Hélas ! La seconde partie du roman, je l'ai dit, délaisse la minutieuse exploration balzacienne de Paris, qui n'était point désagréable, ainsi que la satire houellebecquienne d'une spiritualité devenue commerce très profitable, au profit d'un discours haenélien, autrement dit parfaitement creux, confus et ridicule, rempli de phrases vagues, qu'eût d'ailleurs pu faire siennes l'auteur des Renards pâles, comme celle-ci : «À mesure que nous perdons consistance, c'est le reste de l'humanité qui devient fantomatique» (p. 187) ou bien encore, évoquant le thème du langage qui, nous nous en souvenons, n'était pas le moins important dans le roman de notre jeune premier sollersien :"Nous avons glissé hors de la langue. Nous ne faisons qu'entendre les mots, les phrases adressées à d'autres, sans jamais véritablement élucider leur portée» (pp. 175-6) ou bien enfin ce concentré d'haenélisme qui est un acnéisme de bêtise : «Les citadins ne nous intéressent qu'en tant que spectacle. La ville n'est plus, pour nous, qu'une scène où s'exhibe la présence, un ciel infiniment gribouillé de trajectoires hasardeuses. Seuls les rôdeurs et les vandales ont nos faveurs : on protège les couples s'exhibant sur les boulevards de ceinture, et on prête main-forte aux fauteurs de troubles, n'hésitant pas, si besoin est, à lancer la première pierre, à proférer la première insulte.

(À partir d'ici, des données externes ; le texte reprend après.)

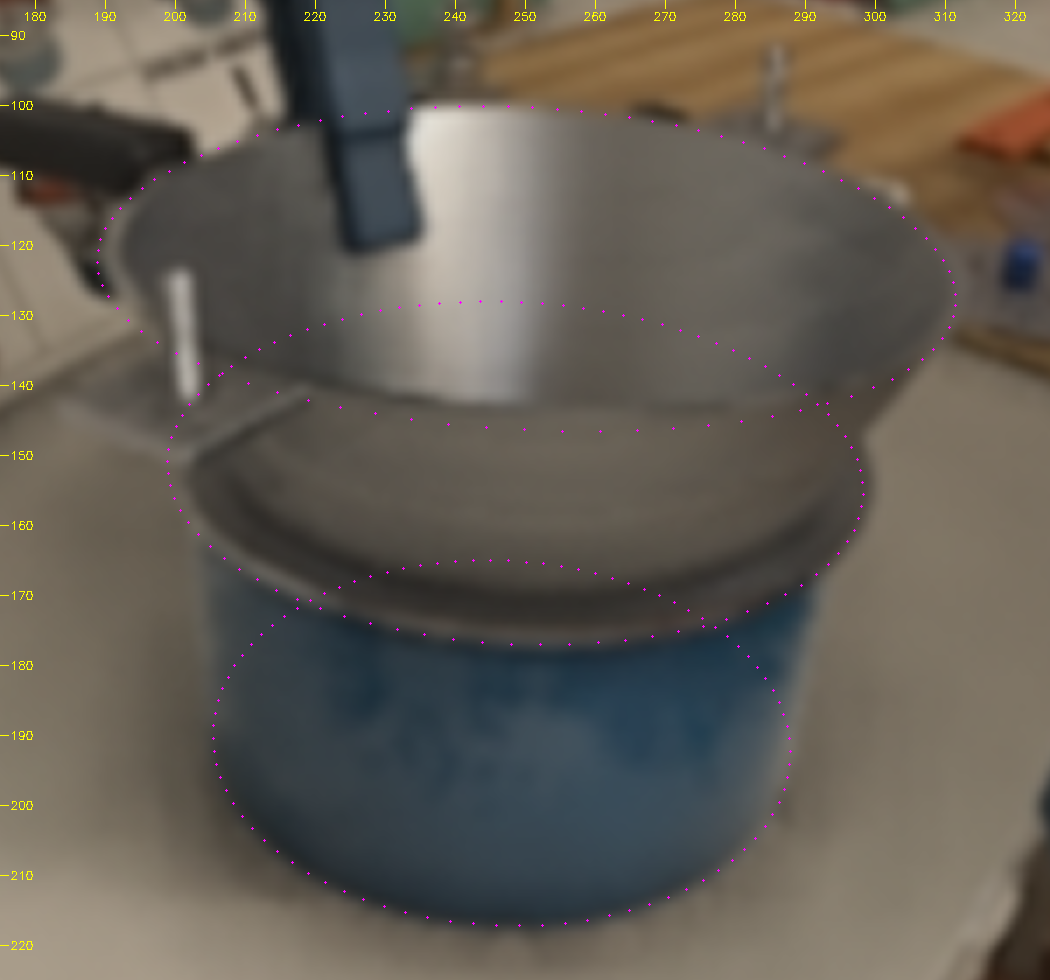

Si la situation s'envenime, en queue de cortège, en fin de soirée, on exfiltre les perturbateurs vers des repaires de nous seuls connus» (pp. 195-6).
Cette seconde partie est d'ailleurs insipide, et n'est à nos yeux qu'une pitoyable chute qui signe l'incapacité de Philippe Vasset à parvenir à maîtriser de bout en bout un roman qui n'était qu'efficace mais qui, au moins, durant ses premières pages, semblait pouvoir nous assurer le simple plaisir du lecteur, finalement si rare, celui qui est mieux étanché par une aventure de Rouletabille ou quelque feuilletonnesque plongée dans les mystères de Paris d'Eugène Sue plutôt que par cette conjuration qui ne sera même pas parvenue, toute palote et surjouée qu'elle est, à comploter contre notre ennui pour le renverser durant quelques heures.

Notes
(1) «Écrire avait, pour moi, quelque chose à voir avec l'invisibilité : c'était disparaître pour n'être plus qu'une parole qui suinte des murs, un bourdonnement mêlé aux bruits de la ville, un goût de fumée affleurant soudain sur les lèvres. Écrire, c'était les nerfs sans le corps, le trajet sans l'identité [tiens !], la feinte, le vol et l'effraction [tiens tiens tiens !]» (p. 19).
(2) «Il a fallu cesser de dire «je» [...]» (p. 192).
(3) «[...] les Fantômas, Arsène Lupin et autres Rocambole dont les aventures avaient constitué mes premières émotions de lecteur et qui, trente ans après, étaient toujours une sorte d'idéal littéraire tant le mouvement de cette littérature désuète était de dévoiler la ville, chacun de ces personnages manipulant monuments et immeubles comme de vulgaires boîtes, y cachant trésors ou otages et reluquant sans vergogne l'intérieur des appartements» (pp. 145-6).
(4) Comme nous invite à le penser l'exergue placée au début de la troisième partie du roman, empruntée à Benoît de Nursie.